Coffee beans are not beans at all in a botanical sense. They are the twin seeds of a red (sometimes yellow) fruit that grows to about the size of the tip of your little finger. Growers call these coffee fruit coffee cherries. Before the coffee can be shipped and roasted, the bean or seed must be separated from the fruit. Nature has been lavish in its packaging of the coffee seed, and removing the three sets of skin and one layer of pulp from around the seed is a complex process. If done properly, the coffee looks better, tastes better, and demands a higher price.

The worst preparation or processing would be as follows: The coffee berries are stripped — leaves, unripe berries, and all — onto the ground. This mixture is then scooped up, sifted, and dried in the sun (and sometimes in the rain, which is one of the problems with such coffees). Later the dried, shriveled fruit is stripped off the bean. Some beans may be small and deformed, shriveled, or discolored. In very poorly prepared coffee all the beans, good and bad, plus a few twigs, a little dirt, and some stones, are shipped together. The various flavor taints associated with cheap coffee — sourness, mustiness, harshness, composty taste — all derive from careless picking, fruit removal and drying.

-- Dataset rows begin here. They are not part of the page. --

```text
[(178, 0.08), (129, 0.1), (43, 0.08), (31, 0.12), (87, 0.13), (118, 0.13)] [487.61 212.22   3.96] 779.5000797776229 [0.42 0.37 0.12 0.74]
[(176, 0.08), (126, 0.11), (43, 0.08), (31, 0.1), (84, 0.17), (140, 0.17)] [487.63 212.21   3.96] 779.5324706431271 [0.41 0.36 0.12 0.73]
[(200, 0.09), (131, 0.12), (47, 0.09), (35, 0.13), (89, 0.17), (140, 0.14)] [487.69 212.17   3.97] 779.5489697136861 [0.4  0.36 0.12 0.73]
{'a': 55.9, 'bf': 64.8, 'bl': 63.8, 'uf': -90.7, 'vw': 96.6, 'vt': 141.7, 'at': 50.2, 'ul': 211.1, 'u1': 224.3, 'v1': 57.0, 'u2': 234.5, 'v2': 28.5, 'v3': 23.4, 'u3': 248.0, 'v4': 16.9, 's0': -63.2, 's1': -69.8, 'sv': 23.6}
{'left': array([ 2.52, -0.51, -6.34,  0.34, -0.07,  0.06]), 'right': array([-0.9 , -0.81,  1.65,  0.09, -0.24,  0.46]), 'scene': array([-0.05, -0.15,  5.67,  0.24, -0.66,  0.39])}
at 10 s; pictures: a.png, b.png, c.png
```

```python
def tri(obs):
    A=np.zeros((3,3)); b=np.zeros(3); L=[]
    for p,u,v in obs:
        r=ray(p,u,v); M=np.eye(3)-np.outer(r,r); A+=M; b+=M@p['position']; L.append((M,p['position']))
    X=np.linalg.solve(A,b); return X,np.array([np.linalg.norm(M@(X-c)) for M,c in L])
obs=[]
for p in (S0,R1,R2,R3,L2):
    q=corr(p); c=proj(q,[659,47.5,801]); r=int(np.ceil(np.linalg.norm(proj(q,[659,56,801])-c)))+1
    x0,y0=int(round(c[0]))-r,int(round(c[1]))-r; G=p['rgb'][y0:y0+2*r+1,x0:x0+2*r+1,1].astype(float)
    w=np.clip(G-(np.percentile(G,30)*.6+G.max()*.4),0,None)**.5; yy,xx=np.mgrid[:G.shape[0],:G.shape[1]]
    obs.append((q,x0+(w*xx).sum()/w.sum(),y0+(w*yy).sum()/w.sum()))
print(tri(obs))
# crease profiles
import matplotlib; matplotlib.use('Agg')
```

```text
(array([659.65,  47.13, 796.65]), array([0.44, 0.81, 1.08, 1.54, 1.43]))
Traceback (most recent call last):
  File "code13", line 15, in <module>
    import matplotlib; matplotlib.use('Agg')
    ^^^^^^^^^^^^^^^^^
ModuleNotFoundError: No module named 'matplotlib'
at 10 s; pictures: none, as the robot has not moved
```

The best preparation would run like this: The coffee cherries are selectively picked as they ripen. The same day they are picked, the outer skin is removed, exposing the pulp. The pulp-covered beans are then subject to controlled fermentation in tanks. The ferment-loosened, flabby pulp is then gently washed off the beans and they are dried, after which the last layers of skin, now dry and crumbly, are stripped from the bean by machine.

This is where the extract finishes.